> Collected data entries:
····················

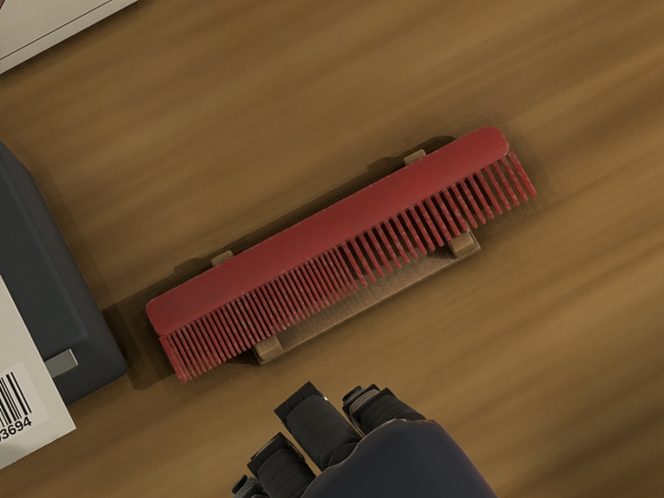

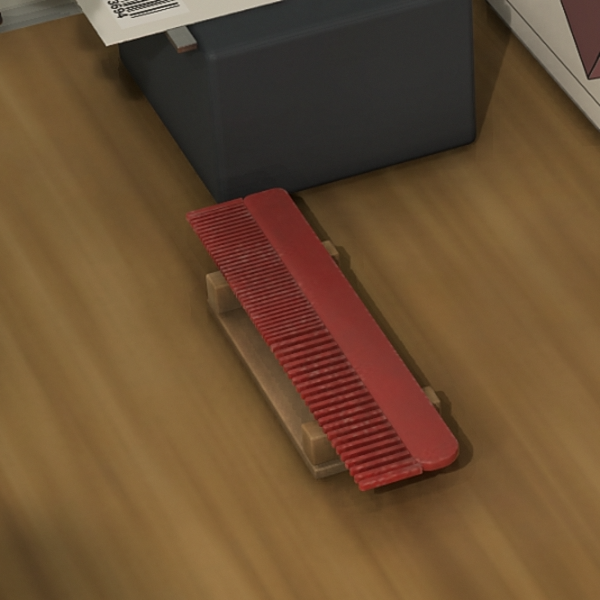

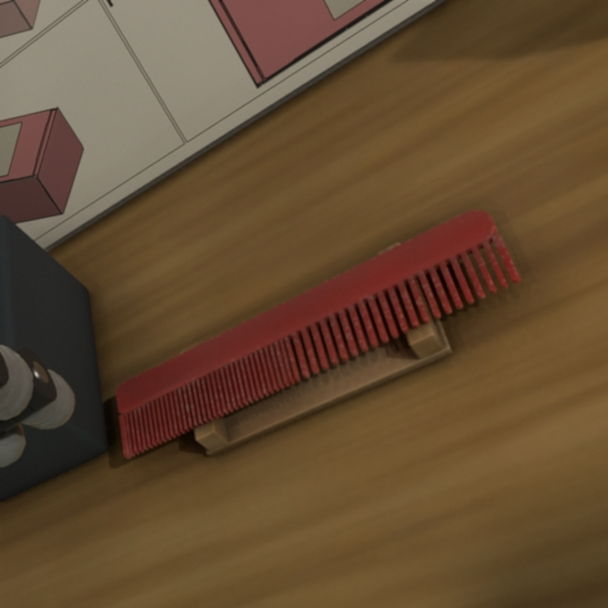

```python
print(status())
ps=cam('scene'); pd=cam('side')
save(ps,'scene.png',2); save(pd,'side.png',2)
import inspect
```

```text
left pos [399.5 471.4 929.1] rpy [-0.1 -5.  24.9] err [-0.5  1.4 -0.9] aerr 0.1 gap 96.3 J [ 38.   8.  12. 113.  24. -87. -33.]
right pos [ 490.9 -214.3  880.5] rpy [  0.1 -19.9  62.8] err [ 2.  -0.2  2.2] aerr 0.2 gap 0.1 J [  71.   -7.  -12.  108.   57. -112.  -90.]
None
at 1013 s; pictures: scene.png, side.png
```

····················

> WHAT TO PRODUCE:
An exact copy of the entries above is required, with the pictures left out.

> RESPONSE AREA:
```python
print(status())
ps=cam('scene'); pd=cam('side')
save(ps,'scene.png',2); save(pd,'side.png',2)
import inspect
```

```text
left pos [399.5 471.4 929.1] rpy [-0.1 -5.  24.9] err [-0.5  1.4 -0.9] aerr 0.1 gap 96.3 J [ 38.   8.  12. 113.  24. -87. -33.]
right pos [ 490.9 -214.3  880.5] rpy [  0.1 -19.9  62.8] err [ 2.  -0.2  2.2] aerr 0.2 gap 0.1 J [  71.   -7.  -12.  108.   57. -112.  -90.]
None
at 1013 s; pictures: scene.png, side.png
```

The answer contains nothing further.